Christianity 201

December 26, 2018

Did the Birth of Christ Commence a New Dispensation?

For today’s thoughts, we’re turning to two different articles at a site we’ve visited before, The Christian Courier. Click the individual titles to read each in full. Both articles are by Wayne Jackson.

What is the difference between Bible dispensations and the doctrine of dispensationalism?

What Is a Bible Dispensation?

The Greek word oikonomia is rendered “dispensation” several times in the New Testament (see 1 Cor. 9:17; Eph. 1:10; 3:2, 9; Col. 1:25).

Sometimes the word suggests the idea of managing a household and is rendered as “stewardship” (Lk. 16:2, 3, 4; 1 Cor. 9:17). On other occasions, the word implies a plan that has been arranged (Eph. 1:10; 3:9). The term may suggest appropriate training in divine instruction (1 Tim. 1:4).

In popular usage, the word dispensation often refers to a period of time. In Bible parlance, it frequently refers to the major epochs of time in which God has operated in implementing the plan of redemption.

The Patriarchal Dispensation

The Patriarchal Dispensation extended from the creation to the commencement of the Mosaic period, at which point God selected the Hebrews as a special people through whom he would send the Christ (Gen. 12:1ff; Dt. 7:6).

In the patriarchal age, God spoke to man through select prophets. Worship was administered by the fathers of each family (cf. Job 1).

The Mosaic Dispensation

The Mosaic Dispensation began at Sinai, when Jehovah gave the law of Moses to the Hebrews. By doing so, he separated them from the other nations of the world as his own special people. They would be a redemptive tool preliminary to the sending of his Son (Gal. 3:24-25; 4:4).

Only Israel was under this code. The balance of humanity remained under the patriarchal system. The Mosaic religion was terminated at the cross (Col. 2:14ff). It ended in a political sense with the destruction of Jerusalem in A.D. 70.

The Christian Dispensation

The Christian Dispensation began on the day of Pentecost and will be terminated at the return of Christ (Isa. 2:2-4; Dan. 2:44; Joel 2:28-30; 1 Cor. 15:24-26). At that point, the eternal order of all things will be set.

Note that the author asserts that The Christian Dispensation is beginning at Pentecost, not at Christ’s Birth.

at this point the article continues to address the issue in its title, concerning the doctrine of Dispensationalism. Since that’s not part of our discussion today, let’s look at the second article.

Are the Gospels a Part of the New Testament?

“The law and the prophets were until John …”

The New Testament is perfectly clear in its teaching that, commencing with the ministry of John the Immerser, a new era of instruction was being progressively implemented by divine authority. This time frame constituted a transitional period. During these days, certain instructions pertaining to the coming kingdom of Christ were taught by the Lord and his apostles.
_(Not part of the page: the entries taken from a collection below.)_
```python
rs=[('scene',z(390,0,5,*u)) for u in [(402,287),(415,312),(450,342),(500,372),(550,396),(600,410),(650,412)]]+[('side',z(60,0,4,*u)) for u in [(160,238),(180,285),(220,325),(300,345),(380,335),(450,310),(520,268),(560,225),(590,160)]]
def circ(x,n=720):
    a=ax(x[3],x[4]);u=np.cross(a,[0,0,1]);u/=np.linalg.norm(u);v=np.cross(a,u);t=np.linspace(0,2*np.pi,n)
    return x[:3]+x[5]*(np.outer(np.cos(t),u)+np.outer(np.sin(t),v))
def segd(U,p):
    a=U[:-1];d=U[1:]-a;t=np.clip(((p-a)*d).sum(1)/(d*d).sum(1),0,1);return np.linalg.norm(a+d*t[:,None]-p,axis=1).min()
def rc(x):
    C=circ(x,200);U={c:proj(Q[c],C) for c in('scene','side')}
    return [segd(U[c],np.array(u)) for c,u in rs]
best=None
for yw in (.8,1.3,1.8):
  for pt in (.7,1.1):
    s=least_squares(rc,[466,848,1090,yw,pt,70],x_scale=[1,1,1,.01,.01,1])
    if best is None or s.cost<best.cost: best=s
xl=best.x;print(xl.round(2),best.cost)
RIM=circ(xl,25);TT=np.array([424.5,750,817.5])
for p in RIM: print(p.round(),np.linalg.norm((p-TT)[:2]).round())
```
Of course, the formalities of the Mosaic regime were still in force technically, and would remain so until the Law was finally “nailed to the cross” (Col. 2:14; cf. Eph. 2:14-15).

For example, Jesus declared: “The law and the prophets were until John: from that time the gospel of the kingdom of God is preached, and every man enters violently into it” (Lk. 16:16)…

The New Birth: Old Testament or New Testament?

To contend that the teaching within the Gospel accounts is not applicable to those of the Christian age would reflect a manifest absurdity. Christ taught, for example, that men must satisfy the conditions of the “born again” operation in order to enter the kingdom (Jn. 3:3-5).

That this process had an after-Pentecost application is obvious from the following facts. The Lord’s kingdom did not arrive until Pentecost (Mk. 9:1; Acts 1:8; 2:4), and the saints of the post-Mosaic period throughout the Middle East had undergone this “birth” procedure in obtaining their salvation (cf. 1 Pet. 1:1-2).

Hence, the “new birth” procedure taught by Christ in the “Gospels” had a post-Gospels application.

“Tell it to the church”

Then consider the following admonition from the Son of God.

“And if your brother sins against you, go, show him his fault between you and him alone: if he hears you, you have gained your brother. But if he hears you not, take with you one or two more, that at the mouth of two witnesses or three every word may be established. And if he refuses to hear them, tell it to the church: and if he refuses to hear the church also, let him be unto you as the Gentile and the publican (emphasis added).”

Here is a context that can have no application until the day of Pentecost and the establishment of the church. This fact alone destroys the baseless assertion that nothing in the Gospel narratives is applicable after the advent of the Christian age (unless repeated in Acts through Revelation)…

Again note the terms “progressive” and “transitional.” With the birth of Christ, something new is stirring, but it has yet to be revealed until Jesus begins his earthly ministry, and it comes to fruition at Pentecost, the birth of the Church.